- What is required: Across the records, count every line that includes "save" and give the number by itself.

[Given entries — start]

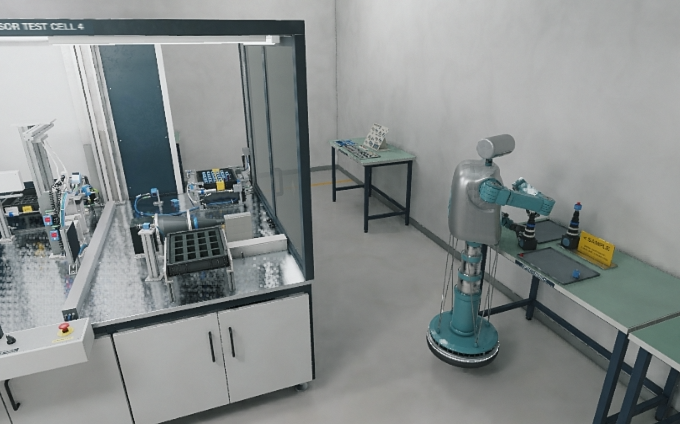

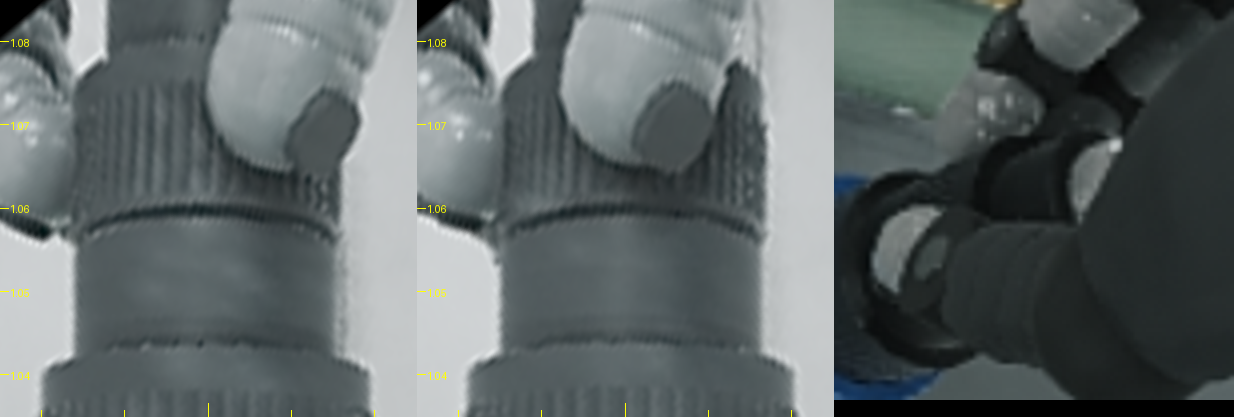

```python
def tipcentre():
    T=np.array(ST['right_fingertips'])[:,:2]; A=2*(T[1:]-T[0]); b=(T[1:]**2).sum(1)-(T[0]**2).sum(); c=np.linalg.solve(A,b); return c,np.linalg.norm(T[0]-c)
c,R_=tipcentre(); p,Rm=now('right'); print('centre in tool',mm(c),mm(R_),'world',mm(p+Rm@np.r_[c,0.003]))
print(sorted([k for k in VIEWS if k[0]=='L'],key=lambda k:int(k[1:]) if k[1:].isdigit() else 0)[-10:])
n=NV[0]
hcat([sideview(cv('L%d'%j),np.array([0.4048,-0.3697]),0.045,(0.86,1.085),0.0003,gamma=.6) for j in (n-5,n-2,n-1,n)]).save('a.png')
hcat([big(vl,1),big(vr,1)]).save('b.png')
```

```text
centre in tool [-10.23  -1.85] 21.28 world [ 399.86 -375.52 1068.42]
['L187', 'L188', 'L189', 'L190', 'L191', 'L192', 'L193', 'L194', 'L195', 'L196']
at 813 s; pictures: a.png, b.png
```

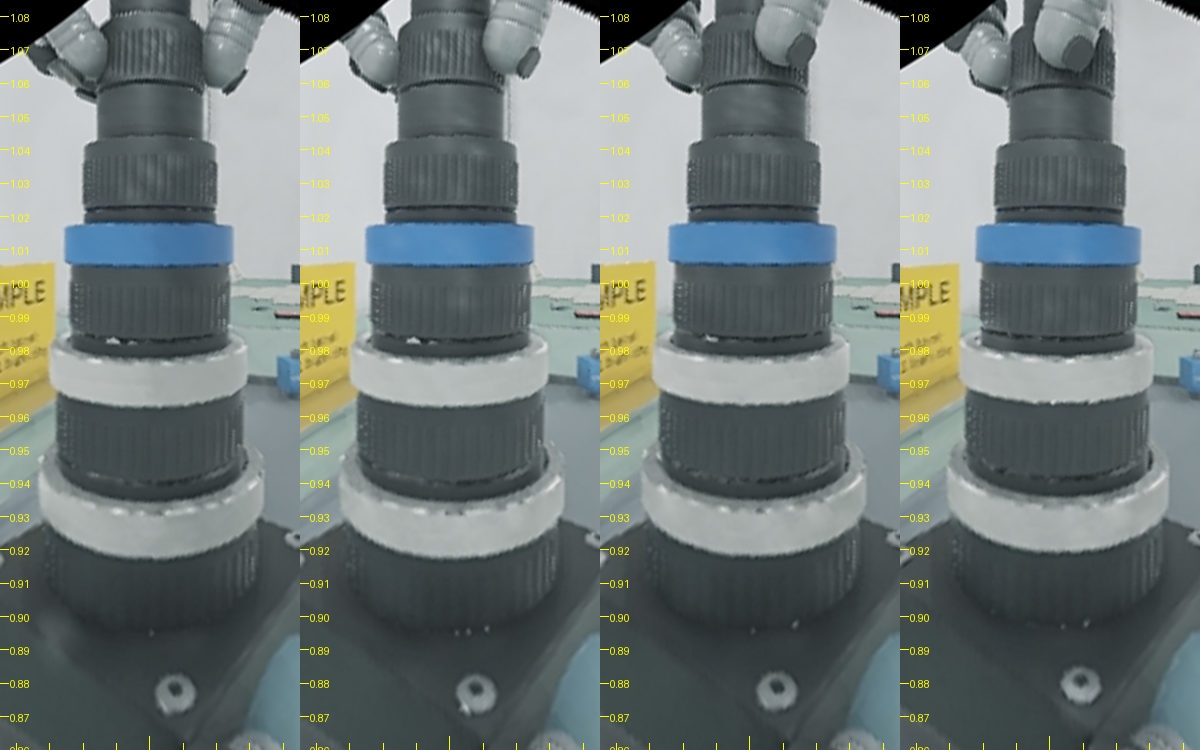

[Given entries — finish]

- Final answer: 2